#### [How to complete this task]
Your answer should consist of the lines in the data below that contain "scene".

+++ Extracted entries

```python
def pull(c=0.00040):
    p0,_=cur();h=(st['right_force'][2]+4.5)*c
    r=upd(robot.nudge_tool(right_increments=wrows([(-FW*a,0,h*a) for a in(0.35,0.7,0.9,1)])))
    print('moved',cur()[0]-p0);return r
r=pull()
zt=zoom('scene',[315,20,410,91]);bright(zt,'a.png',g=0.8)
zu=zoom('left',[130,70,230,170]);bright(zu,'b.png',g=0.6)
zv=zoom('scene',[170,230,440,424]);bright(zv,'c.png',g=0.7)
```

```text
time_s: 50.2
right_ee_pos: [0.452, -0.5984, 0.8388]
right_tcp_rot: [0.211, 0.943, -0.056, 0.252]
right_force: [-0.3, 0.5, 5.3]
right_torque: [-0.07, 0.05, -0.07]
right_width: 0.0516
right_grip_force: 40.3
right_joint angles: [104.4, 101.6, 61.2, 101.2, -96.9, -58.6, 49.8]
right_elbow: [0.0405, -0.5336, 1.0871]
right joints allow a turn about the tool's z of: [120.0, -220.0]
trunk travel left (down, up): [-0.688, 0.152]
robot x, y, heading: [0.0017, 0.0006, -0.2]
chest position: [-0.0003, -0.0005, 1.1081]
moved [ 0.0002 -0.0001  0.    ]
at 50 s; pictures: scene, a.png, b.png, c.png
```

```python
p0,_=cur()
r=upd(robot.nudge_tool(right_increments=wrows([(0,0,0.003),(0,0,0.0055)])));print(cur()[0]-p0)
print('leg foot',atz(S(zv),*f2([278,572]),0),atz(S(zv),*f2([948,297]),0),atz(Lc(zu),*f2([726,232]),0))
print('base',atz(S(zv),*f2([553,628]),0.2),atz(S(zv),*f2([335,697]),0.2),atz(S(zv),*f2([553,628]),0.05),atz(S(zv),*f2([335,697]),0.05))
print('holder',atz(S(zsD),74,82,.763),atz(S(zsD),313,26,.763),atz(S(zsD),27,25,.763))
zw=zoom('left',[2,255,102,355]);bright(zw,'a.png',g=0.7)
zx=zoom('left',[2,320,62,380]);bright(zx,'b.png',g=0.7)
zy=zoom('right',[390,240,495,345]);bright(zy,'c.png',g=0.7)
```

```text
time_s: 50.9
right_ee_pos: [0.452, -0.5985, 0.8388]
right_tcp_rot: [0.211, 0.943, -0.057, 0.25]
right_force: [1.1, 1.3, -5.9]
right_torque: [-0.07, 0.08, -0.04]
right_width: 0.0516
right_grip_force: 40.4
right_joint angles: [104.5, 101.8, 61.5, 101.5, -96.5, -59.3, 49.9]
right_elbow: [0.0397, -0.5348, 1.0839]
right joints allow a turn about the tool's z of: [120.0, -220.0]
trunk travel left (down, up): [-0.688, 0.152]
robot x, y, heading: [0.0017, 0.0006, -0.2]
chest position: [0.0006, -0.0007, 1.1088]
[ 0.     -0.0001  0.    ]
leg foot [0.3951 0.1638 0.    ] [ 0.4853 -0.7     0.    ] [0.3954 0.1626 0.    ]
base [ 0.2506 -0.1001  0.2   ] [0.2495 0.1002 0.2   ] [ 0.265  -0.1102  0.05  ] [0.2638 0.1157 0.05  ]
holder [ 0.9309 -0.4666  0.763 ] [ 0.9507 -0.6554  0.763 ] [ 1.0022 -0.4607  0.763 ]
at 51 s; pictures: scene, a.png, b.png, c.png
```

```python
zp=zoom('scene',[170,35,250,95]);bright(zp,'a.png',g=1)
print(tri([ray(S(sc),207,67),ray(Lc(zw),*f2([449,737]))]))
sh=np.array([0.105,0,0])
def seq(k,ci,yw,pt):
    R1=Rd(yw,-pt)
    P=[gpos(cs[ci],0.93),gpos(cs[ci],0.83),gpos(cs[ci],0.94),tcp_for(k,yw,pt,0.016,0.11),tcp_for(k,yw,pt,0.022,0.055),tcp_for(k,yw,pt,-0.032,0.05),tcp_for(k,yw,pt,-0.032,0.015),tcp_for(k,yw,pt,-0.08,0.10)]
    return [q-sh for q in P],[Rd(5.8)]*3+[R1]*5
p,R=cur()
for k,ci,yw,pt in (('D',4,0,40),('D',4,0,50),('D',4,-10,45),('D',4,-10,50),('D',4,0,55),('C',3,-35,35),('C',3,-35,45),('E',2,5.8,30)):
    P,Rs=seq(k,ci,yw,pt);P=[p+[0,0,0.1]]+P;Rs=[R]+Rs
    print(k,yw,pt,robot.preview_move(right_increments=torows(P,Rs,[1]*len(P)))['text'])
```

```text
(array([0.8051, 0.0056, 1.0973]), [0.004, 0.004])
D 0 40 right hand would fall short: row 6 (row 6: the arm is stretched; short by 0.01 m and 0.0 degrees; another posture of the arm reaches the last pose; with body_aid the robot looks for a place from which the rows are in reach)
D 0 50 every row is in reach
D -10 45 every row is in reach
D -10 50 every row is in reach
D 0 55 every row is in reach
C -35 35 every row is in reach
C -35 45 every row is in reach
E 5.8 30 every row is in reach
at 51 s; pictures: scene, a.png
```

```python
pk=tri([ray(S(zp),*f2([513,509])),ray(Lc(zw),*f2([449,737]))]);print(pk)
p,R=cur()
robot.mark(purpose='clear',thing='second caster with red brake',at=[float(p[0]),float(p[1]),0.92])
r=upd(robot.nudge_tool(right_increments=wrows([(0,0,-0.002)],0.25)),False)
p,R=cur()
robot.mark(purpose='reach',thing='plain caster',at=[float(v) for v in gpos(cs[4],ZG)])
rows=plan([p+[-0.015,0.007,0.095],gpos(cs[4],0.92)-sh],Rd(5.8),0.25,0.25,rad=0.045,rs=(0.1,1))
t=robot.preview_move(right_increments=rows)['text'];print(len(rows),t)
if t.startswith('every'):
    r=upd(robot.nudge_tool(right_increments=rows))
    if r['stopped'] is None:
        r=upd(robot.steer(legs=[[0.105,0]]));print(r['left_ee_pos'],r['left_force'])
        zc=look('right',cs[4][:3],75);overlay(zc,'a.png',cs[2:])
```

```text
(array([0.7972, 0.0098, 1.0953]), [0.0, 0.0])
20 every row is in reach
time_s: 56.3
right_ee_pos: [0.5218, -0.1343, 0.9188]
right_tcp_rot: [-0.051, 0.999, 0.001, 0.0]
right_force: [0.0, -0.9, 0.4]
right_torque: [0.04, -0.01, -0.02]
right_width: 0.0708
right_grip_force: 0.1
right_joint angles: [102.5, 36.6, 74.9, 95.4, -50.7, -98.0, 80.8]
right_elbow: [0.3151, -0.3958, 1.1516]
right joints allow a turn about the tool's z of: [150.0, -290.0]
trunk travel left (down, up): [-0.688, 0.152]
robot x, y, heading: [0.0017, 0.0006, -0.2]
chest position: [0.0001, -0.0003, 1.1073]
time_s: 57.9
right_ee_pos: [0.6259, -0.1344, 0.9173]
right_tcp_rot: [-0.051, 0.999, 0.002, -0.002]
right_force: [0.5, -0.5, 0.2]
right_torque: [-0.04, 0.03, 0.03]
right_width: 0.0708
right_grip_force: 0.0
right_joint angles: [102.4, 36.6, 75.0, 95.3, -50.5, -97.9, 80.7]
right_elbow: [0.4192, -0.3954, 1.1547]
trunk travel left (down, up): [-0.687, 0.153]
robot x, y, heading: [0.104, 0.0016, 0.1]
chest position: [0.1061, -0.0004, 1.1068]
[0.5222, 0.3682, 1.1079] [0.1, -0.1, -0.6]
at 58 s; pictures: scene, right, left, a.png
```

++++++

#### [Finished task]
zt=zoom('scene',[315,20,410,91]);bright(zt,'a.png',g=0.8)
zv=zoom('scene',[170,230,440,424]);bright(zv,'c.png',g=0.7)
at 50 s; pictures: scene, a.png, b.png, c.png
at 51 s; pictures: scene, a.png, b.png, c.png
zp=zoom('scene',[170,35,250,95]);bright(zp,'a.png',g=1)
at 51 s; pictures: scene, a.png
at 58 s; pictures: scene, right, left, a.png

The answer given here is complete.